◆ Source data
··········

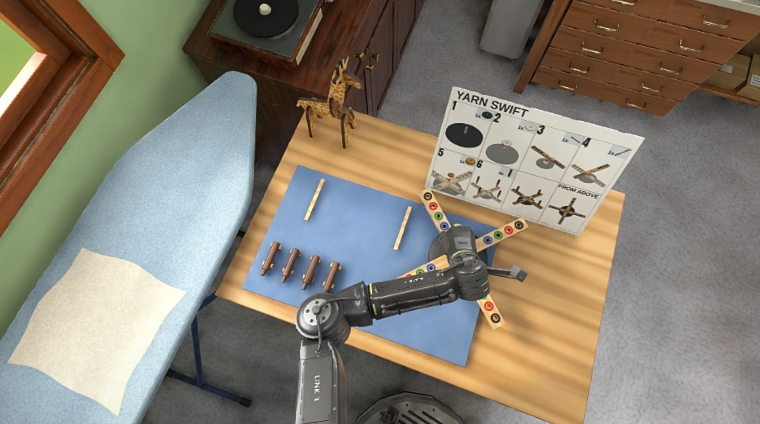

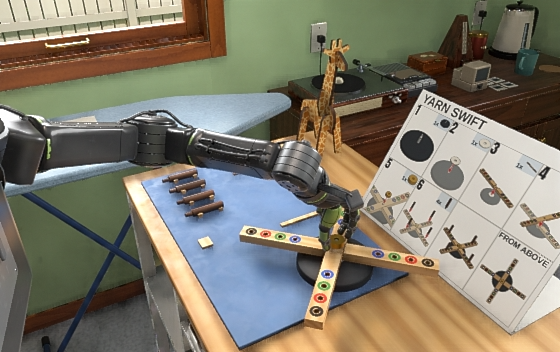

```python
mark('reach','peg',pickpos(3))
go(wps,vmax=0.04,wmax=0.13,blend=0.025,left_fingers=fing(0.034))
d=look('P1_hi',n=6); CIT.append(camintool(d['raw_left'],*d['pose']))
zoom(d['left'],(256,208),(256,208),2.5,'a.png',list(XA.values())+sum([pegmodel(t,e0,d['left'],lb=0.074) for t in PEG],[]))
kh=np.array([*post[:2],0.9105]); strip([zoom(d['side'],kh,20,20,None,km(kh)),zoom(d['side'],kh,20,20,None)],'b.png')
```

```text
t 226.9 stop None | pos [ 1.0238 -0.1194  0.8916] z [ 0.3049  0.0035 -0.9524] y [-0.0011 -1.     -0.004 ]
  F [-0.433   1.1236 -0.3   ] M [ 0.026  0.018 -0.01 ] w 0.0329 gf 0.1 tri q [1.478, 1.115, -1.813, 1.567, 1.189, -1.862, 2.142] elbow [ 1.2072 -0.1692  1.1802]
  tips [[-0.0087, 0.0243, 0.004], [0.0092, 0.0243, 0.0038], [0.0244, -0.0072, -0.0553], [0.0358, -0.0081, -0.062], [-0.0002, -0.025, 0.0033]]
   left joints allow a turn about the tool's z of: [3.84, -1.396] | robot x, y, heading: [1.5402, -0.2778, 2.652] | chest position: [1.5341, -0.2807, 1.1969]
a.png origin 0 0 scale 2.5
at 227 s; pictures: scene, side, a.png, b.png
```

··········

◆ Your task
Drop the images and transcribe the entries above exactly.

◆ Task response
```python
mark('reach','peg',pickpos(3))
go(wps,vmax=0.04,wmax=0.13,blend=0.025,left_fingers=fing(0.034))
d=look('P1_hi',n=6); CIT.append(camintool(d['raw_left'],*d['pose']))
zoom(d['left'],(256,208),(256,208),2.5,'a.png',list(XA.values())+sum([pegmodel(t,e0,d['left'],lb=0.074) for t in PEG],[]))
kh=np.array([*post[:2],0.9105]); strip([zoom(d['side'],kh,20,20,None,km(kh)),zoom(d['side'],kh,20,20,None)],'b.png')
```

```text
t 226.9 stop None | pos [ 1.0238 -0.1194  0.8916] z [ 0.3049  0.0035 -0.9524] y [-0.0011 -1.     -0.004 ]
  F [-0.433   1.1236 -0.3   ] M [ 0.026  0.018 -0.01 ] w 0.0329 gf 0.1 tri q [1.478, 1.115, -1.813, 1.567, 1.189, -1.862, 2.142] elbow [ 1.2072 -0.1692  1.1802]
  tips [[-0.0087, 0.0243, 0.004], [0.0092, 0.0243, 0.0038], [0.0244, -0.0072, -0.0553], [0.0358, -0.0081, -0.062], [-0.0002, -0.025, 0.0033]]
   left joints allow a turn about the tool's z of: [3.84, -1.396] | robot x, y, heading: [1.5402, -0.2778, 2.652] | chest position: [1.5341, -0.2807, 1.1969]
a.png origin 0 0 scale 2.5
at 227 s; pictures: scene, side, a.png, b.png
```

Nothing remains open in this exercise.